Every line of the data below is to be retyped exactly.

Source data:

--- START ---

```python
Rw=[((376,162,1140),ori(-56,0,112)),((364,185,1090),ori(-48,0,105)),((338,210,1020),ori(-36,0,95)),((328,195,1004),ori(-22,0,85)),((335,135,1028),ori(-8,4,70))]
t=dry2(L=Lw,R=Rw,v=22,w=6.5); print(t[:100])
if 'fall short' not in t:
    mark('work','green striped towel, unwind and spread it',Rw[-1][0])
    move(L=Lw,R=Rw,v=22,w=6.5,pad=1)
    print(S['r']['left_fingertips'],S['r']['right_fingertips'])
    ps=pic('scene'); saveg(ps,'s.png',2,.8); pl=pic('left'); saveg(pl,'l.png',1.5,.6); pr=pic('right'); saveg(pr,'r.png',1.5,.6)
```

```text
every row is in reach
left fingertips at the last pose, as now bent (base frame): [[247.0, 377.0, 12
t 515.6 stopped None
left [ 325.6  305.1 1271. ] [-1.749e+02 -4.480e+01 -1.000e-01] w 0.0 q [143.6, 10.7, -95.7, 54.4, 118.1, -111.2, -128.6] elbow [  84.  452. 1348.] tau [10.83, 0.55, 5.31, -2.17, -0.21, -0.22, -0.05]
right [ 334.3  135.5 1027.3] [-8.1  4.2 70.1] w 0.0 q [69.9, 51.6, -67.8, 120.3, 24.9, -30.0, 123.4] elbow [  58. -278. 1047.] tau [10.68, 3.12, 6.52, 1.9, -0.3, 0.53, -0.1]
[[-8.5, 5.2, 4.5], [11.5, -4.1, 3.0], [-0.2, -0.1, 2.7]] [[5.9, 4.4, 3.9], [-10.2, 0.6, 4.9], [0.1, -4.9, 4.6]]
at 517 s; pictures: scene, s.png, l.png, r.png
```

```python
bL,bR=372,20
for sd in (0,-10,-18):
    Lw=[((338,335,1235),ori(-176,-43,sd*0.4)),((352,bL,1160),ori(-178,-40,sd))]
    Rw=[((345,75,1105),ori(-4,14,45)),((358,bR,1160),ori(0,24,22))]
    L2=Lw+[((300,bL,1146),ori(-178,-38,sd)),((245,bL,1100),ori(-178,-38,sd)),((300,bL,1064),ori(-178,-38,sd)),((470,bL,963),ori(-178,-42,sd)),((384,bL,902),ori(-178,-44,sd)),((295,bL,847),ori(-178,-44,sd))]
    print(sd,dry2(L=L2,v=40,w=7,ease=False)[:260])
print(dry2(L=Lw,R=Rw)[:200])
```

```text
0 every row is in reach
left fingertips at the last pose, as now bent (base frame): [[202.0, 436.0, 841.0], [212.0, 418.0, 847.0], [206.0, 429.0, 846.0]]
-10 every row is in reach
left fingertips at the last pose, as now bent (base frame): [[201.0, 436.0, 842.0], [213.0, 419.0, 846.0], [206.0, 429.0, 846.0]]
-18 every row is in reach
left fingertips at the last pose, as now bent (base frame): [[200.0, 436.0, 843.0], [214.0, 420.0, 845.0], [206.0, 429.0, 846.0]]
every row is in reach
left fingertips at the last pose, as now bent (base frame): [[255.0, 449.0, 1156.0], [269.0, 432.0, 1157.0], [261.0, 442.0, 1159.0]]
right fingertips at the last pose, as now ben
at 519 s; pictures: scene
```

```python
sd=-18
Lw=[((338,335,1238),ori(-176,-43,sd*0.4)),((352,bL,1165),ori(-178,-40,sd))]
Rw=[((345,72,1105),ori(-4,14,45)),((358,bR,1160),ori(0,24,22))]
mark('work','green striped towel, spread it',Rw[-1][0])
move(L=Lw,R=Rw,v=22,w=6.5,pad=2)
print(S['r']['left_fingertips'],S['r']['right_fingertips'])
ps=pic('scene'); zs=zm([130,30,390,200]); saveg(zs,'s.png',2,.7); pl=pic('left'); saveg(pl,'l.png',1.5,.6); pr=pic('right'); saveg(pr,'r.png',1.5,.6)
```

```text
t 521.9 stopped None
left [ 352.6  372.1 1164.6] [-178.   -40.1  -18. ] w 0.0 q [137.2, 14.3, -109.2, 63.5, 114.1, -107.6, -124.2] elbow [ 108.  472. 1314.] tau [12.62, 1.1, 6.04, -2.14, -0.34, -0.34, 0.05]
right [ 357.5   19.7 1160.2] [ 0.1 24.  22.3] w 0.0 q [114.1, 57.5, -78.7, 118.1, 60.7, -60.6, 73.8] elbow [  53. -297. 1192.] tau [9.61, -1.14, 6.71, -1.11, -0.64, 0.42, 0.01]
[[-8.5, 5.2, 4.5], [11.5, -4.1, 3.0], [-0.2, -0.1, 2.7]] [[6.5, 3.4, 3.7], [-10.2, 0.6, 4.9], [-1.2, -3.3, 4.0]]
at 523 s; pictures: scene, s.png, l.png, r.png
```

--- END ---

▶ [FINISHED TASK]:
```python
Rw=[((376,162,1140),ori(-56,0,112)),((364,185,1090),ori(-48,0,105)),((338,210,1020),ori(-36,0,95)),((328,195,1004),ori(-22,0,85)),((335,135,1028),ori(-8,4,70))]
t=dry2(L=Lw,R=Rw,v=22,w=6.5); print(t[:100])
if 'fall short' not in t:
    mark('work','green striped towel, unwind and spread it',Rw[-1][0])
    move(L=Lw,R=Rw,v=22,w=6.5,pad=1)
    print(S['r']['left_fingertips'],S['r']['right_fingertips'])
    ps=pic('scene'); saveg(ps,'s.png',2,.8); pl=pic('left'); saveg(pl,'l.png',1.5,.6); pr=pic('right'); saveg(pr,'r.png',1.5,.6)
```

```text
every row is in reach
left fingertips at the last pose, as now bent (base frame): [[247.0, 377.0, 12
t 515.6 stopped None
left [ 325.6  305.1 1271. ] [-1.749e+02 -4.480e+01 -1.000e-01] w 0.0 q [143.6, 10.7, -95.7, 54.4, 118.1, -111.2, -128.6] elbow [  84.  452. 1348.] tau [10.83, 0.55, 5.31, -2.17, -0.21, -0.22, -0.05]
right [ 334.3  135.5 1027.3] [-8.1  4.2 70.1] w 0.0 q [69.9, 51.6, -67.8, 120.3, 24.9, -30.0, 123.4] elbow [  58. -278. 1047.] tau [10.68, 3.12, 6.52, 1.9, -0.3, 0.53, -0.1]
[[-8.5, 5.2, 4.5], [11.5, -4.1, 3.0], [-0.2, -0.1, 2.7]] [[5.9, 4.4, 3.9], [-10.2, 0.6, 4.9], [0.1, -4.9, 4.6]]
at 517 s; pictures: scene, s.png, l.png, r.png
```

```python
bL,bR=372,20
for sd in (0,-10,-18):
    Lw=[((338,335,1235),ori(-176,-43,sd*0.4)),((352,bL,1160),ori(-178,-40,sd))]
    Rw=[((345,75,1105),ori(-4,14,45)),((358,bR,1160),ori(0,24,22))]
    L2=Lw+[((300,bL,1146),ori(-178,-38,sd)),((245,bL,1100),ori(-178,-38,sd)),((300,bL,1064),ori(-178,-38,sd)),((470,bL,963),ori(-178,-42,sd)),((384,bL,902),ori(-178,-44,sd)),((295,bL,847),ori(-178,-44,sd))]
    print(sd,dry2(L=L2,v=40,w=7,ease=False)[:260])
print(dry2(L=Lw,R=Rw)[:200])
```

```text
0 every row is in reach
left fingertips at the last pose, as now bent (base frame): [[202.0, 436.0, 841.0], [212.0, 418.0, 847.0], [206.0, 429.0, 846.0]]
-10 every row is in reach
left fingertips at the last pose, as now bent (base frame): [[201.0, 436.0, 842.0], [213.0, 419.0, 846.0], [206.0, 429.0, 846.0]]
-18 every row is in reach
left fingertips at the last pose, as now bent (base frame): [[200.0, 436.0, 843.0], [214.0, 420.0, 845.0], [206.0, 429.0, 846.0]]
every row is in reach
left fingertips at the last pose, as now bent (base frame): [[255.0, 449.0, 1156.0], [269.0, 432.0, 1157.0], [261.0, 442.0, 1159.0]]
right fingertips at the last pose, as now ben
at 519 s; pictures: scene
```

```python
sd=-18
Lw=[((338,335,1238),ori(-176,-43,sd*0.4)),((352,bL,1165),ori(-178,-40,sd))]
Rw=[((345,72,1105),ori(-4,14,45)),((358,bR,1160),ori(0,24,22))]
mark('work','green striped towel, spread it',Rw[-1][0])
move(L=Lw,R=Rw,v=22,w=6.5,pad=2)
print(S['r']['left_fingertips'],S['r']['right_fingertips'])
ps=pic('scene'); zs=zm([130,30,390,200]); saveg(zs,'s.png',2,.7); pl=pic('left'); saveg(pl,'l.png',1.5,.6); pr=pic('right'); saveg(pr,'r.png',1.5,.6)
```

```text
t 521.9 stopped None
left [ 352.6  372.1 1164.6] [-178.   -40.1  -18. ] w 0.0 q [137.2, 14.3, -109.2, 63.5, 114.1, -107.6, -124.2] elbow [ 108.  472. 1314.] tau [12.62, 1.1, 6.04, -2.14, -0.34, -0.34, 0.05]
right [ 357.5   19.7 1160.2] [ 0.1 24.  22.3] w 0.0 q [114.1, 57.5, -78.7, 118.1, 60.7, -60.6, 73.8] elbow [  53. -297. 1192.] tau [9.61, -1.14, 6.71, -1.11, -0.64, 0.42, 0.01]
[[-8.5, 5.2, 4.5], [11.5, -4.1, 3.0], [-0.2, -0.1, 2.7]] [[6.5, 3.4, 3.7], [-10.2, 0.6, 4.9], [-1.2, -3.3, 4.0]]
at 523 s; pictures: scene, s.png, l.png, r.png
```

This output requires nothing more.